Pseudo-Newtonian and general relativistic barotropic tori in Schwarzschild-de Sitter spacetimes

TL;DR

This study evaluates the accuracy of a pseudo-Newtonian potential in modeling equilibrium toroidal fluid configurations around black holes in Schwarzschild-de Sitter spacetimes, comparing it with full relativistic approaches for various cosmological parameters.

Contribution

It demonstrates that the pseudo-Newtonian approach is sufficiently precise for modeling accretion disks in Schwarzschild-de Sitter spacetimes with small cosmological parameters, extending its applicability.

Findings

Pseudo-Newtonian potential accurately models tori for y<10^(-6).

Comparison of temperature, density, and mass profiles between approaches.

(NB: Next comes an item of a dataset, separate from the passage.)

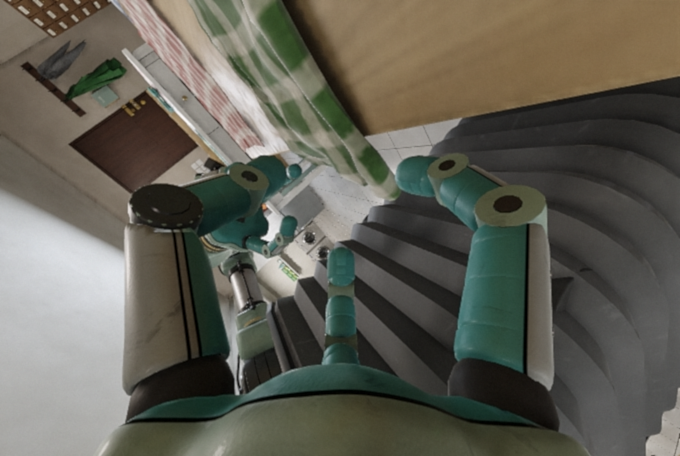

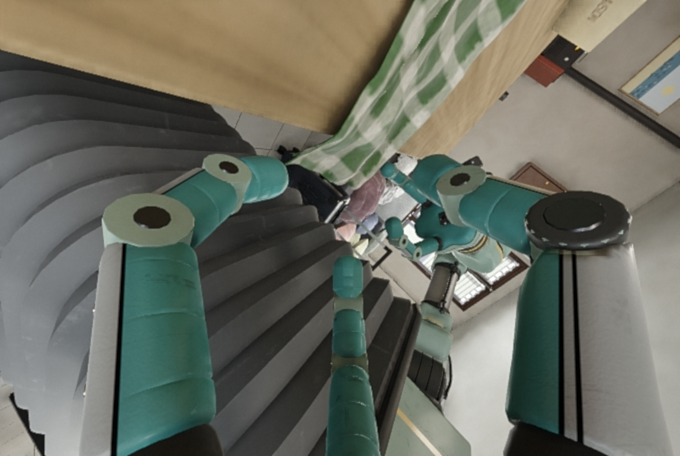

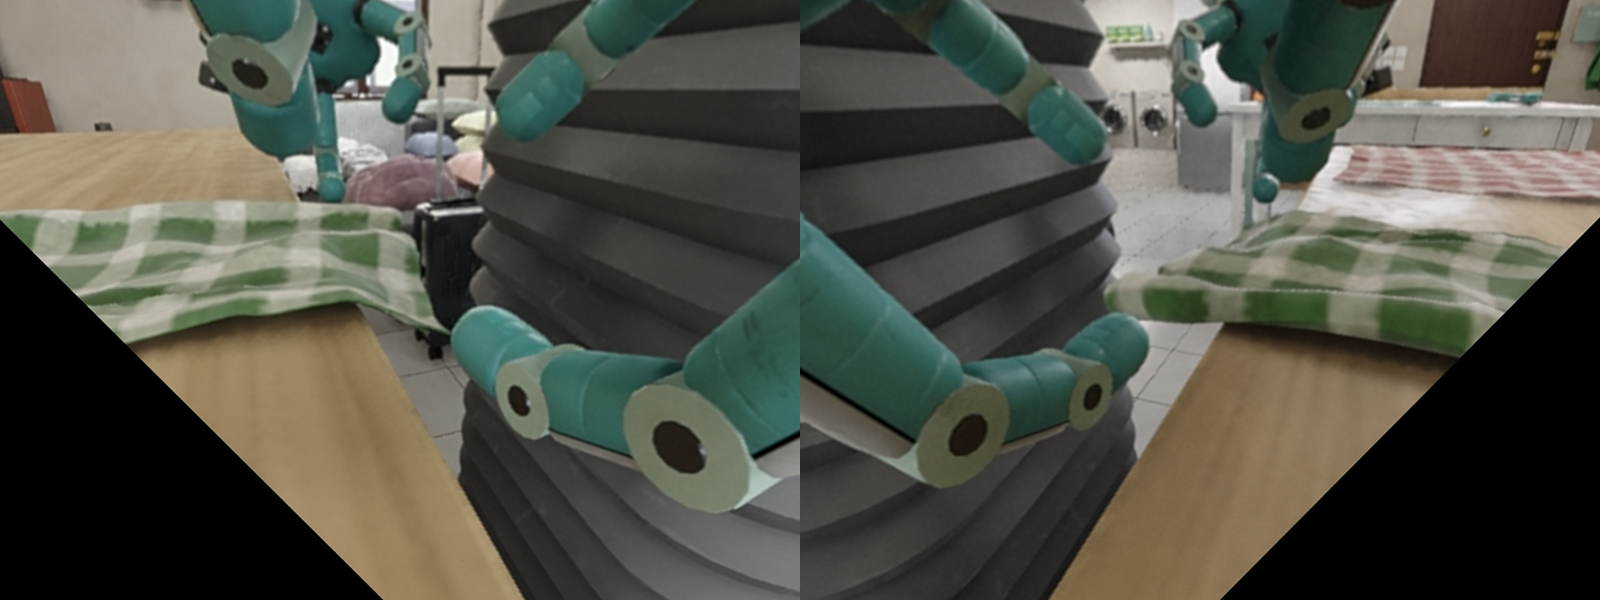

Pseudo-Newtonian method is precise within a few percent for y<10^(-25).

Abstract

Pseudo-Newtonian gravitational potential introduced in spherically symmetric black-hole spacetimes with a repulsive cosmological constant is tested for equilibrium toroidal configurations of barotropic perfect fluid orbiting the black holes. Shapes and potential depths are determined for the marginally stable barotropic tori with uniform distribution of specific angular momentum, using both the pseudo-Newtonian and fully relativistic approach. For the adiabatic (isoentropic) perfect fluid, temperature profiles, mass-density and pressure profiles and total masses of pseudo-Newtonian and relativistic tori are compared providing important information on the relevance of the test-disc approximation in both the approaches. It is shown that the pseudo-Newtonian approach can be precise enough and useful for the modelling of accretion discs in the Schwarzschild-de Sitter spacetimes with the cosmological parameter y=Lambda M^(2)/3 < 10^(-6). For astrophysically relevant black holes with y<10^(-25), this statement is tested and shown to be precise in few percent for both accretion and excretion tori and for the marginally bound, i.e., maximally extended tori allowing simultaneous inflow to the black hole and outflow to the outer space.